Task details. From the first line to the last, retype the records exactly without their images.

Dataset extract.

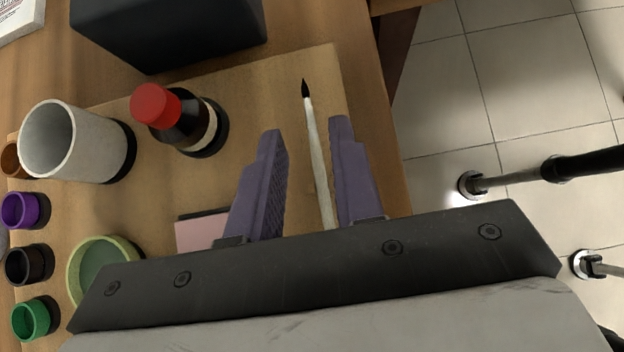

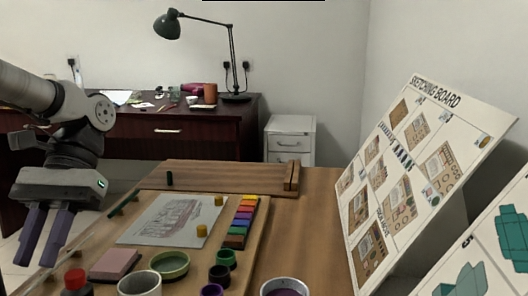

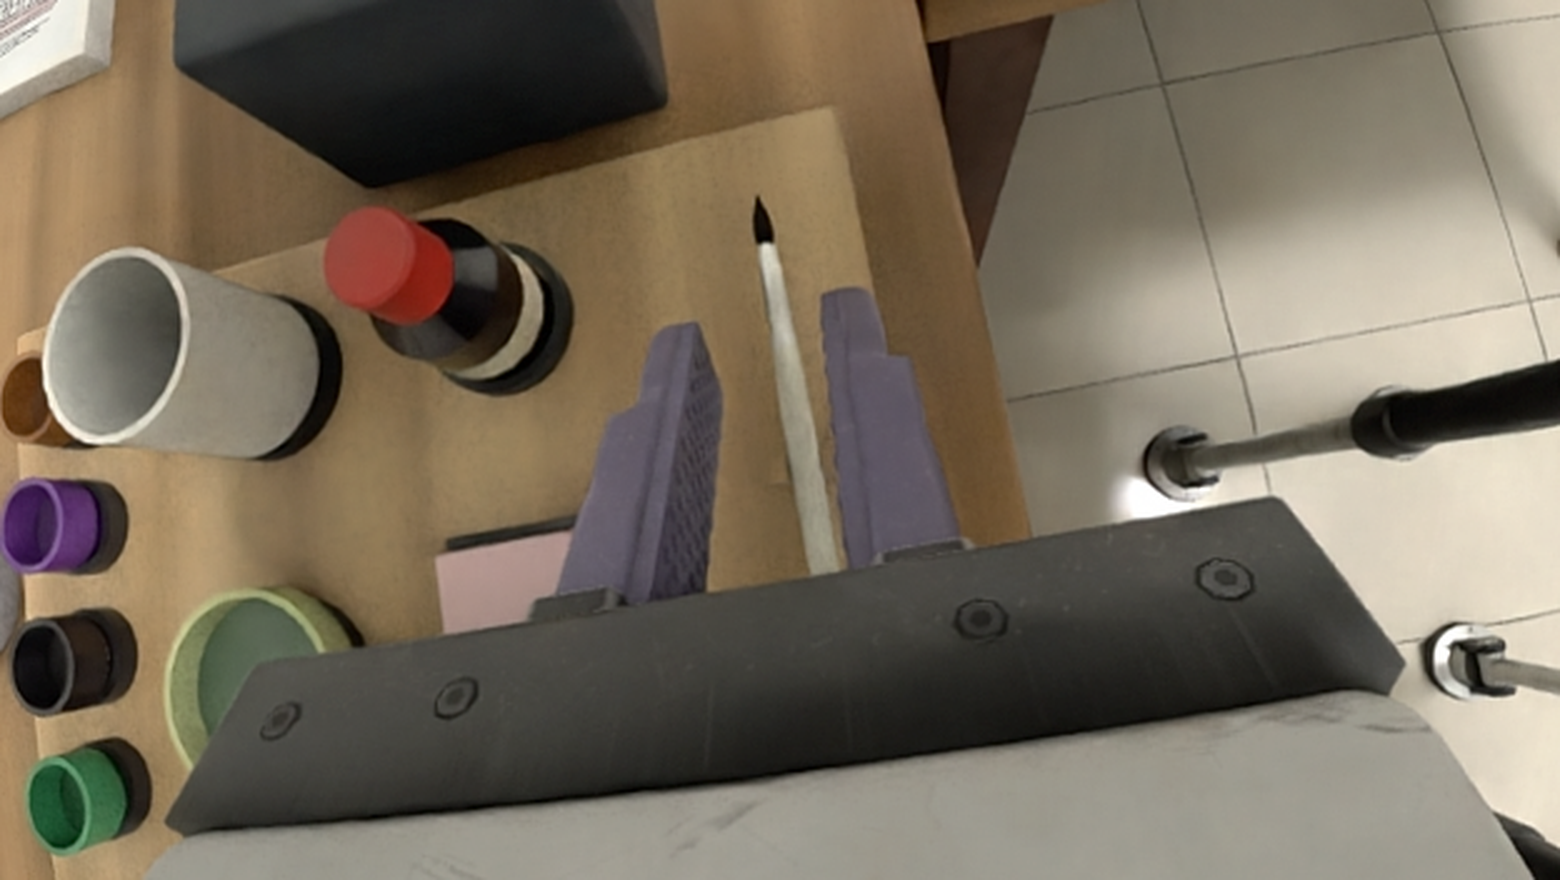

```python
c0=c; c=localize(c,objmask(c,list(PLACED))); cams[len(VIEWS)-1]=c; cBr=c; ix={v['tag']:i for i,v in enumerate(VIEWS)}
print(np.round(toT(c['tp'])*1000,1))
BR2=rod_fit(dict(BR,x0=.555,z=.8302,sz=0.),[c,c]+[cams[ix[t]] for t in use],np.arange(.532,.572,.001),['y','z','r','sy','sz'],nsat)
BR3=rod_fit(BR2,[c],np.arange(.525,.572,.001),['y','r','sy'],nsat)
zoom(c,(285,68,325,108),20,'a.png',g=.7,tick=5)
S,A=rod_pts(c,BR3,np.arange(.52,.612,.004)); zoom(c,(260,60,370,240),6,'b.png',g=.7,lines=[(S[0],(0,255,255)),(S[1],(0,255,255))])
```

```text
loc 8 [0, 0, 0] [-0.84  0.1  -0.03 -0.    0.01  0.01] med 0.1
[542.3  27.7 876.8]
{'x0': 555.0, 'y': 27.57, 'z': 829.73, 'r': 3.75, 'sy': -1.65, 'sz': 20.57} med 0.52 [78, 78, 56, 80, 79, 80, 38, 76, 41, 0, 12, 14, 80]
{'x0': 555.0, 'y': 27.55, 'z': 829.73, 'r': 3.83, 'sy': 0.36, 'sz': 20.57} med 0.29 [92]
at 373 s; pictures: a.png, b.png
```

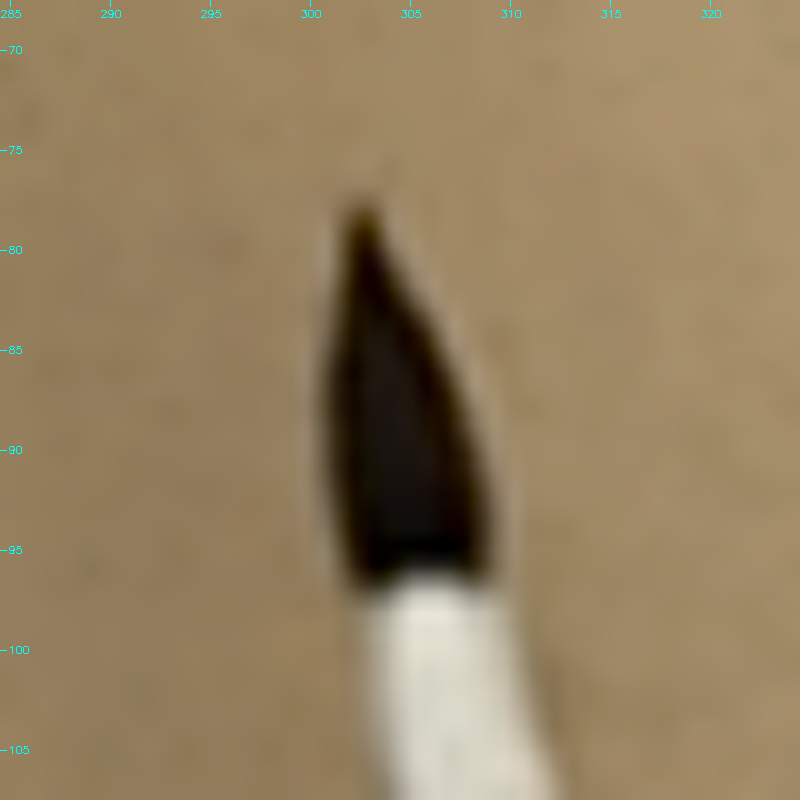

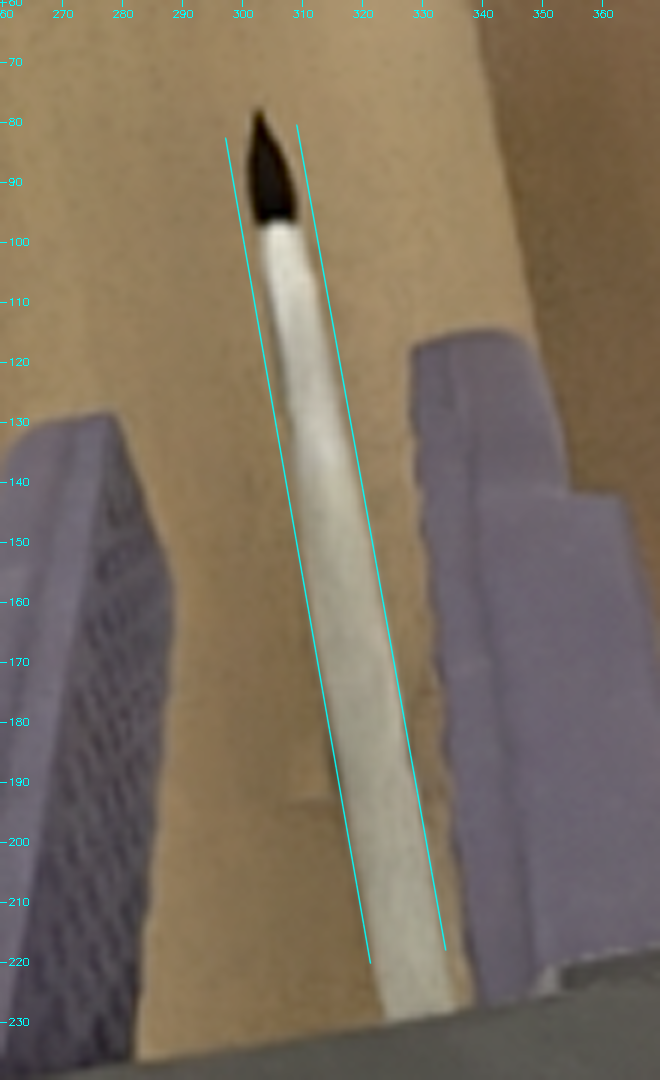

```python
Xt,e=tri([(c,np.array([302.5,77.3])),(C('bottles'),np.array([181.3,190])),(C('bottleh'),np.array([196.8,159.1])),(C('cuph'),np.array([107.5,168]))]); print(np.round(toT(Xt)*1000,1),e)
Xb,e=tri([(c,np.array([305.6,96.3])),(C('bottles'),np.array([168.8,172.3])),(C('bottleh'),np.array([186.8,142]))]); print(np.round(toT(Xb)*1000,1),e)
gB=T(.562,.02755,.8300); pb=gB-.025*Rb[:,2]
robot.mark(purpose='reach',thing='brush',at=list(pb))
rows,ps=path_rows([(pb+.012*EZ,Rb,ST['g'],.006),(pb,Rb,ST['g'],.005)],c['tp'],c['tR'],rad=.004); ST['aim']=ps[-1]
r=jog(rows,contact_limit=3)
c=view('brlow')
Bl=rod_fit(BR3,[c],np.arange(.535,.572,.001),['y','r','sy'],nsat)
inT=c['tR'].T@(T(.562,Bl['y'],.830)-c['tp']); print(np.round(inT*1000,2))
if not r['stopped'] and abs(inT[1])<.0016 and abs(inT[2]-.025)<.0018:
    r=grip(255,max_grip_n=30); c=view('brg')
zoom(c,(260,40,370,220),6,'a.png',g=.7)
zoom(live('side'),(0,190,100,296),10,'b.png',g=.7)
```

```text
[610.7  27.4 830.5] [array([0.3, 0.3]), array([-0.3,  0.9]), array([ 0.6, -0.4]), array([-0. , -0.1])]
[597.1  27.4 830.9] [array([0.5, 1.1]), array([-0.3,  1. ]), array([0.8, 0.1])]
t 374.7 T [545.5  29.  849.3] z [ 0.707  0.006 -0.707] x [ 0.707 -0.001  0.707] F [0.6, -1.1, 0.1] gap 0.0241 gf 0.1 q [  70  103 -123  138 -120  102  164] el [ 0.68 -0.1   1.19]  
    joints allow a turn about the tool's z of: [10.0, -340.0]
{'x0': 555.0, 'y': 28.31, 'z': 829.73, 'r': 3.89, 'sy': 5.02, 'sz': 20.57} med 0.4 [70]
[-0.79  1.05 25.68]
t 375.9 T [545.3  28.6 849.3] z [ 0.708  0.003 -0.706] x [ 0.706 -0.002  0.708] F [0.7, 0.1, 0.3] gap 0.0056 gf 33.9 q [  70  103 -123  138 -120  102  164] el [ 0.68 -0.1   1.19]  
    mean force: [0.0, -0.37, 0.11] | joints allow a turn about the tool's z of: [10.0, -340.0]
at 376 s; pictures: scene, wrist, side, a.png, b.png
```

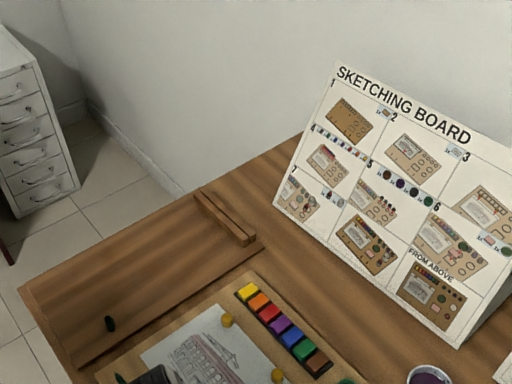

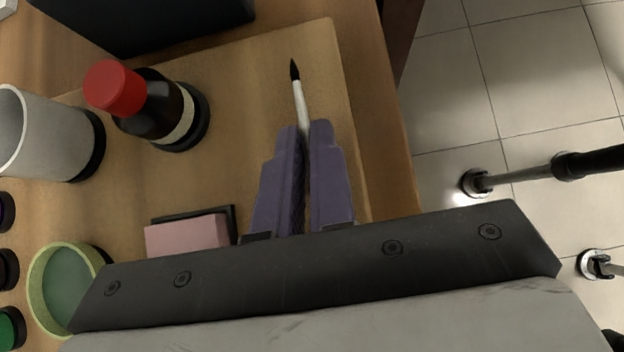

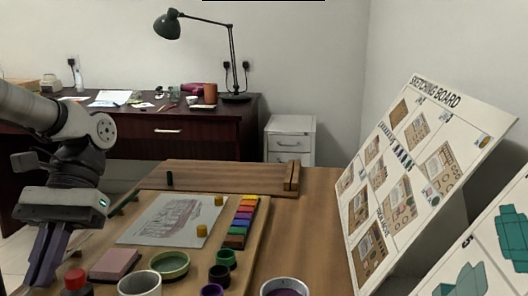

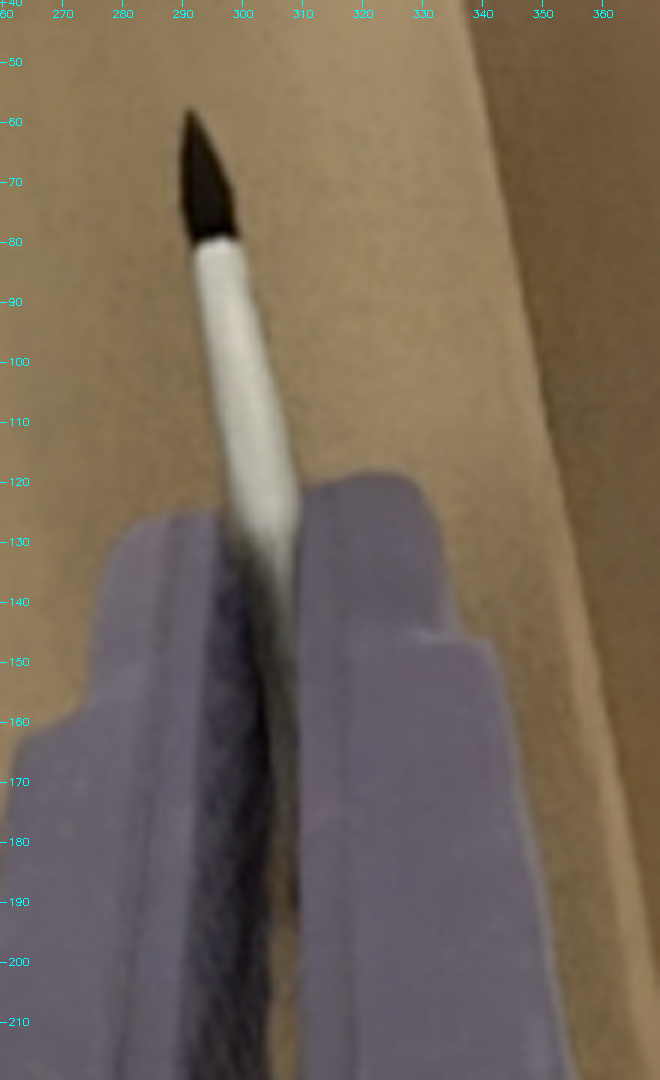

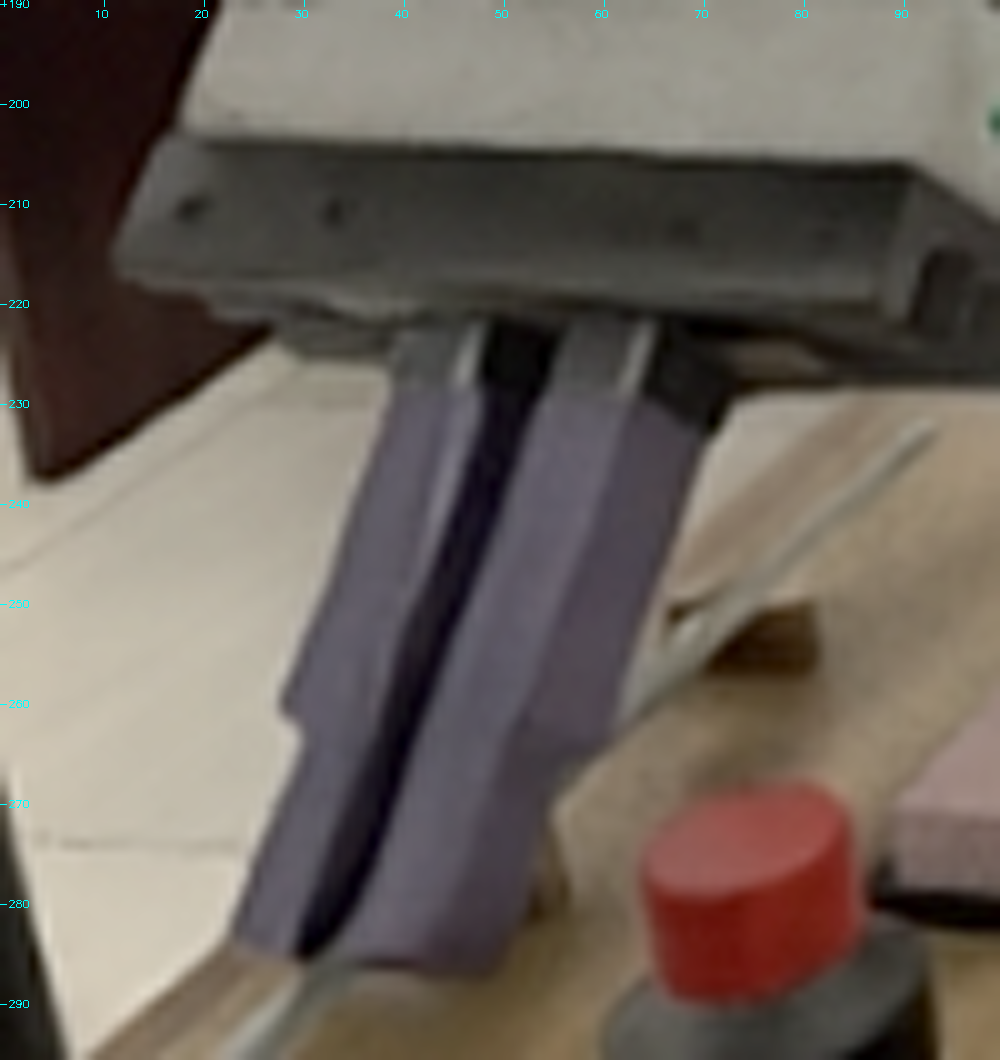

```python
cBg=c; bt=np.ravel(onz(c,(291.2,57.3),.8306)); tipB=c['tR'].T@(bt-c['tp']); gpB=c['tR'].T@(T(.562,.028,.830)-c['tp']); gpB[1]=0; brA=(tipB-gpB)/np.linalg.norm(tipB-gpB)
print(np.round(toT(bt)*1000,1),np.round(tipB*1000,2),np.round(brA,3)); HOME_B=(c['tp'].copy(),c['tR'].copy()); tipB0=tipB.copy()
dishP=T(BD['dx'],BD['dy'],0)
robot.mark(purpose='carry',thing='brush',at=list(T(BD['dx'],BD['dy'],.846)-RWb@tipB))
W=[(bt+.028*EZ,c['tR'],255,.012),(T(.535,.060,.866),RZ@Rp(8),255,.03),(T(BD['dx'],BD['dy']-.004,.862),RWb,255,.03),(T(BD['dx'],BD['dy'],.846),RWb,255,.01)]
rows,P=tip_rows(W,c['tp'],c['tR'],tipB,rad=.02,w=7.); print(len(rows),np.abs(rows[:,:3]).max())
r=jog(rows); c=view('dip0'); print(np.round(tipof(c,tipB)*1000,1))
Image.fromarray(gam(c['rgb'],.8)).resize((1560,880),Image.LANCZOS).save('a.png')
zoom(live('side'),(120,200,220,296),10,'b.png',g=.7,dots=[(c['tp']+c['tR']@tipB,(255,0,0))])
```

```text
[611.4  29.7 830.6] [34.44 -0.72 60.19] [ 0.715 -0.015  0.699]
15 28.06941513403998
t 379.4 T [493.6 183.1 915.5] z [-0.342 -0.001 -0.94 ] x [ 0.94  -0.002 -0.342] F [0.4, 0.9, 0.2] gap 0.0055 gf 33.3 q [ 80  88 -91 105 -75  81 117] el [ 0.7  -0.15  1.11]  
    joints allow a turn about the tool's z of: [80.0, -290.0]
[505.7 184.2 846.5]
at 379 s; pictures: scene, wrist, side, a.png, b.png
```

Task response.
```python
c0=c; c=localize(c,objmask(c,list(PLACED))); cams[len(VIEWS)-1]=c; cBr=c; ix={v['tag']:i for i,v in enumerate(VIEWS)}
print(np.round(toT(c['tp'])*1000,1))
BR2=rod_fit(dict(BR,x0=.555,z=.8302,sz=0.),[c,c]+[cams[ix[t]] for t in use],np.arange(.532,.572,.001),['y','z','r','sy','sz'],nsat)
BR3=rod_fit(BR2,[c],np.arange(.525,.572,.001),['y','r','sy'],nsat)
zoom(c,(285,68,325,108),20,'a.png',g=.7,tick=5)
S,A=rod_pts(c,BR3,np.arange(.52,.612,.004)); zoom(c,(260,60,370,240),6,'b.png',g=.7,lines=[(S[0],(0,255,255)),(S[1],(0,255,255))])
```

```text
loc 8 [0, 0, 0] [-0.84  0.1  -0.03 -0.    0.01  0.01] med 0.1
[542.3  27.7 876.8]
{'x0': 555.0, 'y': 27.57, 'z': 829.73, 'r': 3.75, 'sy': -1.65, 'sz': 20.57} med 0.52 [78, 78, 56, 80, 79, 80, 38, 76, 41, 0, 12, 14, 80]
{'x0': 555.0, 'y': 27.55, 'z': 829.73, 'r': 3.83, 'sy': 0.36, 'sz': 20.57} med 0.29 [92]
at 373 s; pictures: a.png, b.png
```



```python
Xt,e=tri([(c,np.array([302.5,77.3])),(C('bottles'),np.array([181.3,190])),(C('bottleh'),np.array([196.8,159.1])),(C('cuph'),np.array([107.5,168]))]); print(np.round(toT(Xt)*1000,1),e)
Xb,e=tri([(c,np.array([305.6,96.3])),(C('bottles'),np.array([168.8,172.3])),(C('bottleh'),np.array([186.8,142]))]); print(np.round(toT(Xb)*1000,1),e)
gB=T(.562,.02755,.8300); pb=gB-.025*Rb[:,2]
robot.mark(purpose='reach',thing='brush',at=list(pb))
rows,ps=path_rows([(pb+.012*EZ,Rb,ST['g'],.006),(pb,Rb,ST['g'],.005)],c['tp'],c['tR'],rad=.004); ST['aim']=ps[-1]
r=jog(rows,contact_limit=3)
c=view('brlow')
Bl=rod_fit(BR3,[c],np.arange(.535,.572,.001),['y','r','sy'],nsat)
inT=c['tR'].T@(T(.562,Bl['y'],.830)-c['tp']); print(np.round(inT*1000,2))
if not r['stopped'] and abs(inT[1])<.0016 and abs(inT[2]-.025)<.0018:
    r=grip(255,max_grip_n=30); c=view('brg')
zoom(c,(260,40,370,220),6,'a.png',g=.7)
zoom(live('side'),(0,190,100,296),10,'b.png',g=.7)
```

```text
[610.7  27.4 830.5] [array([0.3, 0.3]), array([-0.3,  0.9]), array([ 0.6, -0.4]), array([-0. , -0.1])]
[597.1  27.4 830.9] [array([0.5, 1.1]), array([-0.3,  1. ]), array([0.8, 0.1])]
t 374.7 T [545.5  29.  849.3] z [ 0.707  0.006 -0.707] x [ 0.707 -0.001  0.707] F [0.6, -1.1, 0.1] gap 0.0241 gf 0.1 q [  70  103 -123  138 -120  102  164] el [ 0.68 -0.1   1.19]  
    joints allow a turn about the tool's z of: [10.0, -340.0]
{'x0': 555.0, 'y': 28.31, 'z': 829.73, 'r': 3.89, 'sy': 5.02, 'sz': 20.57} med 0.4 [70]
[-0.79  1.05 25.68]
t 375.9 T [545.3  28.6 849.3] z [ 0.708  0.003 -0.706] x [ 0.706 -0.002  0.708] F [0.7, 0.1, 0.3] gap 0.0056 gf 33.9 q [  70  103 -123  138 -120  102  164] el [ 0.68 -0.1   1.19]  
    mean force: [0.0, -0.37, 0.11] | joints allow a turn about the tool's z of: [10.0, -340.0]
at 376 s; pictures: scene, wrist, side, a.png, b.png
```






```python
cBg=c; bt=np.ravel(onz(c,(291.2,57.3),.8306)); tipB=c['tR'].T@(bt-c['tp']); gpB=c['tR'].T@(T(.562,.028,.830)-c['tp']); gpB[1]=0; brA=(tipB-gpB)/np.linalg.norm(tipB-gpB)
print(np.round(toT(bt)*1000,1),np.round(tipB*1000,2),np.round(brA,3)); HOME_B=(c['tp'].copy(),c['tR'].copy()); tipB0=tipB.copy()
dishP=T(BD['dx'],BD['dy'],0)
robot.mark(purpose='carry',thing='brush',at=list(T(BD['dx'],BD['dy'],.846)-RWb@tipB))
W=[(bt+.028*EZ,c['tR'],255,.012),(T(.535,.060,.866),RZ@Rp(8),255,.03),(T(BD['dx'],BD['dy']-.004,.862),RWb,255,.03),(T(BD['dx'],BD['dy'],.846),RWb,255,.01)]
rows,P=tip_rows(W,c['tp'],c['tR'],tipB,rad=.02,w=7.); print(len(rows),np.abs(rows[:,:3]).max())
r=jog(rows); c=view('dip0'); print(np.round(tipof(c,tipB)*1000,1))
Image.fromarray(gam(c['rgb'],.8)).resize((1560,880),Image.LANCZOS).save('a.png')
zoom(live('side'),(120,200,220,296),10,'b.png',g=.7,dots=[(c['tp']+c['tR']@tipB,(255,0,0))])
```

```text
[611.4  29.7 830.6] [34.44 -0.72 60.19] [ 0.715 -0.015  0.699]
15 28.06941513403998
t 379.4 T [493.6 183.1 915.5] z [-0.342 -0.001 -0.94 ] x [ 0.94  -0.002 -0.342] F [0.4, 0.9, 0.2] gap 0.0055 gf 33.3 q [ 80  88 -91 105 -75  81 117] el [ 0.7  -0.15  1.11]  
    joints allow a turn about the tool's z of: [80.0, -290.0]
[505.7 184.2 846.5]
at 379 s; pictures: scene, wrist, side, a.png, b.png
```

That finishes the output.